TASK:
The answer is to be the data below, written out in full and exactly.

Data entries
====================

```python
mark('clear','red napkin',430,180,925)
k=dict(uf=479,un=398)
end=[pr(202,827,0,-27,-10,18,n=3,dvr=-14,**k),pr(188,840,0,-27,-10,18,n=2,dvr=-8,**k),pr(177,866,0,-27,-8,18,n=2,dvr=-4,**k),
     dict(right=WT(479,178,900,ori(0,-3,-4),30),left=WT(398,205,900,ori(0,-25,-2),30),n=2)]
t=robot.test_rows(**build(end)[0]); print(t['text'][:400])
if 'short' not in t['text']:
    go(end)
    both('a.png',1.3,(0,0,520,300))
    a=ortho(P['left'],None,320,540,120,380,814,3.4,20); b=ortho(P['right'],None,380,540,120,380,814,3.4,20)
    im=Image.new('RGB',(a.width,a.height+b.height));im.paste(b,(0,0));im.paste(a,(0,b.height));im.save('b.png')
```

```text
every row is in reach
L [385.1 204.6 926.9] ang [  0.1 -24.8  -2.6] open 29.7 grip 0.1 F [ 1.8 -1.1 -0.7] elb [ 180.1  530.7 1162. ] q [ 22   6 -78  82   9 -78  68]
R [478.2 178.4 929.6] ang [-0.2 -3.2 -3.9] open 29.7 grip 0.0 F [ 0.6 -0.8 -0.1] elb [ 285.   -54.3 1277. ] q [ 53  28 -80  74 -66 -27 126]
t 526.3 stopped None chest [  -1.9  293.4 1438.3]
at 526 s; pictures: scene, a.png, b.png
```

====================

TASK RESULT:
```python
mark('clear','red napkin',430,180,925)
k=dict(uf=479,un=398)
end=[pr(202,827,0,-27,-10,18,n=3,dvr=-14,**k),pr(188,840,0,-27,-10,18,n=2,dvr=-8,**k),pr(177,866,0,-27,-8,18,n=2,dvr=-4,**k),
     dict(right=WT(479,178,900,ori(0,-3,-4),30),left=WT(398,205,900,ori(0,-25,-2),30),n=2)]
t=robot.test_rows(**build(end)[0]); print(t['text'][:400])
if 'short' not in t['text']:
    go(end)
    both('a.png',1.3,(0,0,520,300))
    a=ortho(P['left'],None,320,540,120,380,814,3.4,20); b=ortho(P['right'],None,380,540,120,380,814,3.4,20)
    im=Image.new('RGB',(a.width,a.height+b.height));im.paste(b,(0,0));im.paste(a,(0,b.height));im.save('b.png')
```

```text
every row is in reach
L [385.1 204.6 926.9] ang [  0.1 -24.8  -2.6] open 29.7 grip 0.1 F [ 1.8 -1.1 -0.7] elb [ 180.1  530.7 1162. ] q [ 22   6 -78  82   9 -78  68]
R [478.2 178.4 929.6] ang [-0.2 -3.2 -3.9] open 29.7 grip 0.0 F [ 0.6 -0.8 -0.1] elb [ 285.   -54.3 1277. ] q [ 53  28 -80  74 -66 -27 126]
t 526.3 stopped None chest [  -1.9  293.4 1438.3]
at 526 s; pictures: scene, a.png, b.png
```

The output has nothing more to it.